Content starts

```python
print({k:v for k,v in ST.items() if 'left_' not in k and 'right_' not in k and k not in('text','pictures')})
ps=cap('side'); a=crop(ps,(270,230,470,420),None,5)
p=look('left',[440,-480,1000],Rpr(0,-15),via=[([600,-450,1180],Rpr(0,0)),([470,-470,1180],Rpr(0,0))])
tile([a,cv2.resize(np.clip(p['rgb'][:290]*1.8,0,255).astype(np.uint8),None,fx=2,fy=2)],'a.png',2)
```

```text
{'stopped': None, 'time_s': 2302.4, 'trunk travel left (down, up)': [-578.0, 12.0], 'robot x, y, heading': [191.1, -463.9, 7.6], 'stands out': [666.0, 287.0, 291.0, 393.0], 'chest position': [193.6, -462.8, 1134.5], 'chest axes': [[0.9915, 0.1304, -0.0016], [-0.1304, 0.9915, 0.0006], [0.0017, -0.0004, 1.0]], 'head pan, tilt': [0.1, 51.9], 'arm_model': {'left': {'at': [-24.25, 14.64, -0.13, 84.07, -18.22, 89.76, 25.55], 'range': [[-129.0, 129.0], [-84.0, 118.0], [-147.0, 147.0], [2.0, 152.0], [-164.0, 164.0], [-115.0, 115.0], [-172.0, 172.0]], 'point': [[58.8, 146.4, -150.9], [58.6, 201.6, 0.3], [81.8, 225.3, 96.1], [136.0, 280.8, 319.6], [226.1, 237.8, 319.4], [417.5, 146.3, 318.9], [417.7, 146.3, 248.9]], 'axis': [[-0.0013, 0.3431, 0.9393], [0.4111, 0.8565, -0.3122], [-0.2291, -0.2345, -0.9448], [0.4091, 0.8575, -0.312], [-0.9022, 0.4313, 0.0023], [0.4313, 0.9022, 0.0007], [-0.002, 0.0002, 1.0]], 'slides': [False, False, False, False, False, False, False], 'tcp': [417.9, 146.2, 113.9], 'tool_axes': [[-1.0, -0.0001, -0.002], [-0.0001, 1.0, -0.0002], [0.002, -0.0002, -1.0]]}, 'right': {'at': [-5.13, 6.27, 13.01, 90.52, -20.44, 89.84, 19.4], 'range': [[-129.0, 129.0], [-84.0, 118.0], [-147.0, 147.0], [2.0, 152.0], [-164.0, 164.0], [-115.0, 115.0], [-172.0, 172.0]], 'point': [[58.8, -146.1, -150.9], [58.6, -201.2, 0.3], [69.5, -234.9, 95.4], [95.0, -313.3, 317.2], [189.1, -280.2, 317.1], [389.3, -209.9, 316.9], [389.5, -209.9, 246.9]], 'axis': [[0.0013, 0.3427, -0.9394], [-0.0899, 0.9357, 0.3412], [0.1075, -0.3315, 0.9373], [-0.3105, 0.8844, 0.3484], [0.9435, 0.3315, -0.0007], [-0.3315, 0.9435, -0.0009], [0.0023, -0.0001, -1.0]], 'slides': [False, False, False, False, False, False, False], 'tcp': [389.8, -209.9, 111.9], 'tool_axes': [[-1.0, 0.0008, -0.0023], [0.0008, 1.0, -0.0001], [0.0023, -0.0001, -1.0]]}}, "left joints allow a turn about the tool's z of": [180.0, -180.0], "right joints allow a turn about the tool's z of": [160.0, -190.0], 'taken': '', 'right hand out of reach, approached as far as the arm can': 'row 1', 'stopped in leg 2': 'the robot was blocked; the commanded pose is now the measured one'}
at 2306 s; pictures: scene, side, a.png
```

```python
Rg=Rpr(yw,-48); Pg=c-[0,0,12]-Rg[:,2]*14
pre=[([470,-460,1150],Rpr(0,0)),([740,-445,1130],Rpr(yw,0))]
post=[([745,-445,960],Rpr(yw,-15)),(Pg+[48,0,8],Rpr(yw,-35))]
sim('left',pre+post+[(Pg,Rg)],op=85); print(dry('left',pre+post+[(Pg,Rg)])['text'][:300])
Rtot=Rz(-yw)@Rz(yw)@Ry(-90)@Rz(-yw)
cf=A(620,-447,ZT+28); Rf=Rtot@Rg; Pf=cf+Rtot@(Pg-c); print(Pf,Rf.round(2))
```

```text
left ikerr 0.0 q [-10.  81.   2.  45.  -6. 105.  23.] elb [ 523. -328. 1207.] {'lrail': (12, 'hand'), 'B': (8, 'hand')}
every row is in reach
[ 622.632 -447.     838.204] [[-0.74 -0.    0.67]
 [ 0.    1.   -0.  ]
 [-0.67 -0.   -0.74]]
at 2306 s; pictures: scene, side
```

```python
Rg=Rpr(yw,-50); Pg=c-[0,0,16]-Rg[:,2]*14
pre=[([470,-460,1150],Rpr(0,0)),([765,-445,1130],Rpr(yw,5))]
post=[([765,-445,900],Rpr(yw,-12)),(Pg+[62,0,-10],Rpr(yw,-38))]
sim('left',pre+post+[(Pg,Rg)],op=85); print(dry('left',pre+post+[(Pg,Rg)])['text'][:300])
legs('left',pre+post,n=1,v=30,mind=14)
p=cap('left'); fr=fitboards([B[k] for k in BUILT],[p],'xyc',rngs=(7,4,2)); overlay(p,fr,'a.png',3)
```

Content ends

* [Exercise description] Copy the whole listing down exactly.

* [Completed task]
```python
print({k:v for k,v in ST.items() if 'left_' not in k and 'right_' not in k and k not in('text','pictures')})
ps=cap('side'); a=crop(ps,(270,230,470,420),None,5)
p=look('left',[440,-480,1000],Rpr(0,-15),via=[([600,-450,1180],Rpr(0,0)),([470,-470,1180],Rpr(0,0))])
tile([a,cv2.resize(np.clip(p['rgb'][:290]*1.8,0,255).astype(np.uint8),None,fx=2,fy=2)],'a.png',2)
```

```text
{'stopped': None, 'time_s': 2302.4, 'trunk travel left (down, up)': [-578.0, 12.0], 'robot x, y, heading': [191.1, -463.9, 7.6], 'stands out': [666.0, 287.0, 291.0, 393.0], 'chest position': [193.6, -462.8, 1134.5], 'chest axes': [[0.9915, 0.1304, -0.0016], [-0.1304, 0.9915, 0.0006], [0.0017, -0.0004, 1.0]], 'head pan, tilt': [0.1, 51.9], 'arm_model': {'left': {'at': [-24.25, 14.64, -0.13, 84.07, -18.22, 89.76, 25.55], 'range': [[-129.0, 129.0], [-84.0, 118.0], [-147.0, 147.0], [2.0, 152.0], [-164.0, 164.0], [-115.0, 115.0], [-172.0, 172.0]], 'point': [[58.8, 146.4, -150.9], [58.6, 201.6, 0.3], [81.8, 225.3, 96.1], [136.0, 280.8, 319.6], [226.1, 237.8, 319.4], [417.5, 146.3, 318.9], [417.7, 146.3, 248.9]], 'axis': [[-0.0013, 0.3431, 0.9393], [0.4111, 0.8565, -0.3122], [-0.2291, -0.2345, -0.9448], [0.4091, 0.8575, -0.312], [-0.9022, 0.4313, 0.0023], [0.4313, 0.9022, 0.0007], [-0.002, 0.0002, 1.0]], 'slides': [False, False, False, False, False, False, False], 'tcp': [417.9, 146.2, 113.9], 'tool_axes': [[-1.0, -0.0001, -0.002], [-0.0001, 1.0, -0.0002], [0.002, -0.0002, -1.0]]}, 'right': {'at': [-5.13, 6.27, 13.01, 90.52, -20.44, 89.84, 19.4], 'range': [[-129.0, 129.0], [-84.0, 118.0], [-147.0, 147.0], [2.0, 152.0], [-164.0, 164.0], [-115.0, 115.0], [-172.0, 172.0]], 'point': [[58.8, -146.1, -150.9], [58.6, -201.2, 0.3], [69.5, -234.9, 95.4], [95.0, -313.3, 317.2], [189.1, -280.2, 317.1], [389.3, -209.9, 316.9], [389.5, -209.9, 246.9]], 'axis': [[0.0013, 0.3427, -0.9394], [-0.0899, 0.9357, 0.3412], [0.1075, -0.3315, 0.9373], [-0.3105, 0.8844, 0.3484], [0.9435, 0.3315, -0.0007], [-0.3315, 0.9435, -0.0009], [0.0023, -0.0001, -1.0]], 'slides': [False, False, False, False, False, False, False], 'tcp': [389.8, -209.9, 111.9], 'tool_axes': [[-1.0, 0.0008, -0.0023], [0.0008, 1.0, -0.0001], [0.0023, -0.0001, -1.0]]}}, "left joints allow a turn about the tool's z of": [180.0, -180.0], "right joints allow a turn about the tool's z of": [160.0, -190.0], 'taken': '', 'right hand out of reach, approached as far as the arm can': 'row 1', 'stopped in leg 2': 'the robot was blocked; the commanded pose is now the measured one'}
at 2306 s; pictures: scene, side, a.png
```

```python
Rg=Rpr(yw,-48); Pg=c-[0,0,12]-Rg[:,2]*14
pre=[([470,-460,1150],Rpr(0,0)),([740,-445,1130],Rpr(yw,0))]
post=[([745,-445,960],Rpr(yw,-15)),(Pg+[48,0,8],Rpr(yw,-35))]
sim('left',pre+post+[(Pg,Rg)],op=85); print(dry('left',pre+post+[(Pg,Rg)])['text'][:300])
Rtot=Rz(-yw)@Rz(yw)@Ry(-90)@Rz(-yw)
cf=A(620,-447,ZT+28); Rf=Rtot@Rg; Pf=cf+Rtot@(Pg-c); print(Pf,Rf.round(2))
```

```text
left ikerr 0.0 q [-10.  81.   2.  45.  -6. 105.  23.] elb [ 523. -328. 1207.] {'lrail': (12, 'hand'), 'B': (8, 'hand')}
every row is in reach
[ 622.632 -447.     838.204] [[-0.74 -0.    0.67]
 [ 0.    1.   -0.  ]
 [-0.67 -0.   -0.74]]
at 2306 s; pictures: scene, side
```

```python
Rg=Rpr(yw,-50); Pg=c-[0,0,16]-Rg[:,2]*14
pre=[([470,-460,1150],Rpr(0,0)),([765,-445,1130],Rpr(yw,5))]
post=[([765,-445,900],Rpr(yw,-12)),(Pg+[62,0,-10],Rpr(yw,-38))]
sim('left',pre+post+[(Pg,Rg)],op=85); print(dry('left',pre+post+[(Pg,Rg)])['text'][:300])
legs('left',pre+post,n=1,v=30,mind=14)
p=cap('left'); fr=fitboards([B[k] for k in BUILT],[p],'xyc',rngs=(7,4,2)); overlay(p,fr,'a.png',3)
```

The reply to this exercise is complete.